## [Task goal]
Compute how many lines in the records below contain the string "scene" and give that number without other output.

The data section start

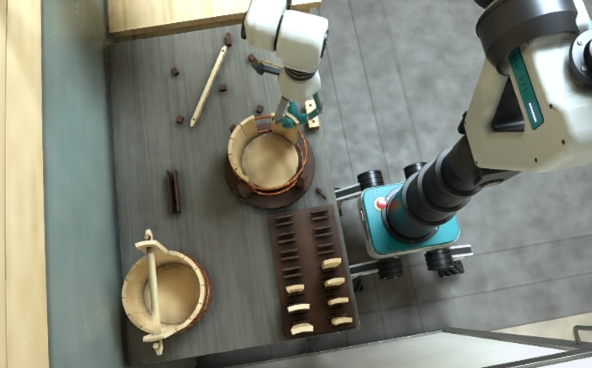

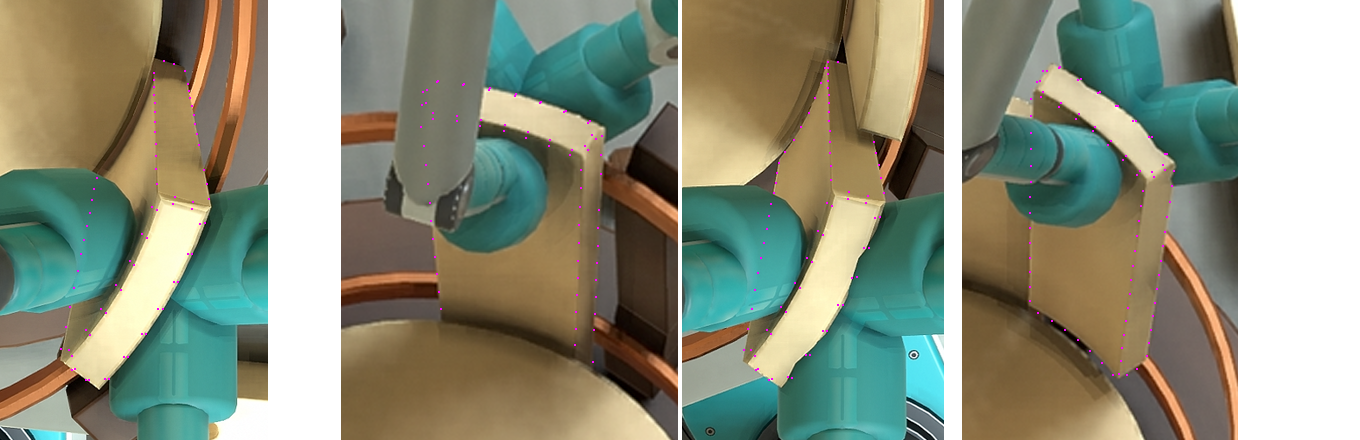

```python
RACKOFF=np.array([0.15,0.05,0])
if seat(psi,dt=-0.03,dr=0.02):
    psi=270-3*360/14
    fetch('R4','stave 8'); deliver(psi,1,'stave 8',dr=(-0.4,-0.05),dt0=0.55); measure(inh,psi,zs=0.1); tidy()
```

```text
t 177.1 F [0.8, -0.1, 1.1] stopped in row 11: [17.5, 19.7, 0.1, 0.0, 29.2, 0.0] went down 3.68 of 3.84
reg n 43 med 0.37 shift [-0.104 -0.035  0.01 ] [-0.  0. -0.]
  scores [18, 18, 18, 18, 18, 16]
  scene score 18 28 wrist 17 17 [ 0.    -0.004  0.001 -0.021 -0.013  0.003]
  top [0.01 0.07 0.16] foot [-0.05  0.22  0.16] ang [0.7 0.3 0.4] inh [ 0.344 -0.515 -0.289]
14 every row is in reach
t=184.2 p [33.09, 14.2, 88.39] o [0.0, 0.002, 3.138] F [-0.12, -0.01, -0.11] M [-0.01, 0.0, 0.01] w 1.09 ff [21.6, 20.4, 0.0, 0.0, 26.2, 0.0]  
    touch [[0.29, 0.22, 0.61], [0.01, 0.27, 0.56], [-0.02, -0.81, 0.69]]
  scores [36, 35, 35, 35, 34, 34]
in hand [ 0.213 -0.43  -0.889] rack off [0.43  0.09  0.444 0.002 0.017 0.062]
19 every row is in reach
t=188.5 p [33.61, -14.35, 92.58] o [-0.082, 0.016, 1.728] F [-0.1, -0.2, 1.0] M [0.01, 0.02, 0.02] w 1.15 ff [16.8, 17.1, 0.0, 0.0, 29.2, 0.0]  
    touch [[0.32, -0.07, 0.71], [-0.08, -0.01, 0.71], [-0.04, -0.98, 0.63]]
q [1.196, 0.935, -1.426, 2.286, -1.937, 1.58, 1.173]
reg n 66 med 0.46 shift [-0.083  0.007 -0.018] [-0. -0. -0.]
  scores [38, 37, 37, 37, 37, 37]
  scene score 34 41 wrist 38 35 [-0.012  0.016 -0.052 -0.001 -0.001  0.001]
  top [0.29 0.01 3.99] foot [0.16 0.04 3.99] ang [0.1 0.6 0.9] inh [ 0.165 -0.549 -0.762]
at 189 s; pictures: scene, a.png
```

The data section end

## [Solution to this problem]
3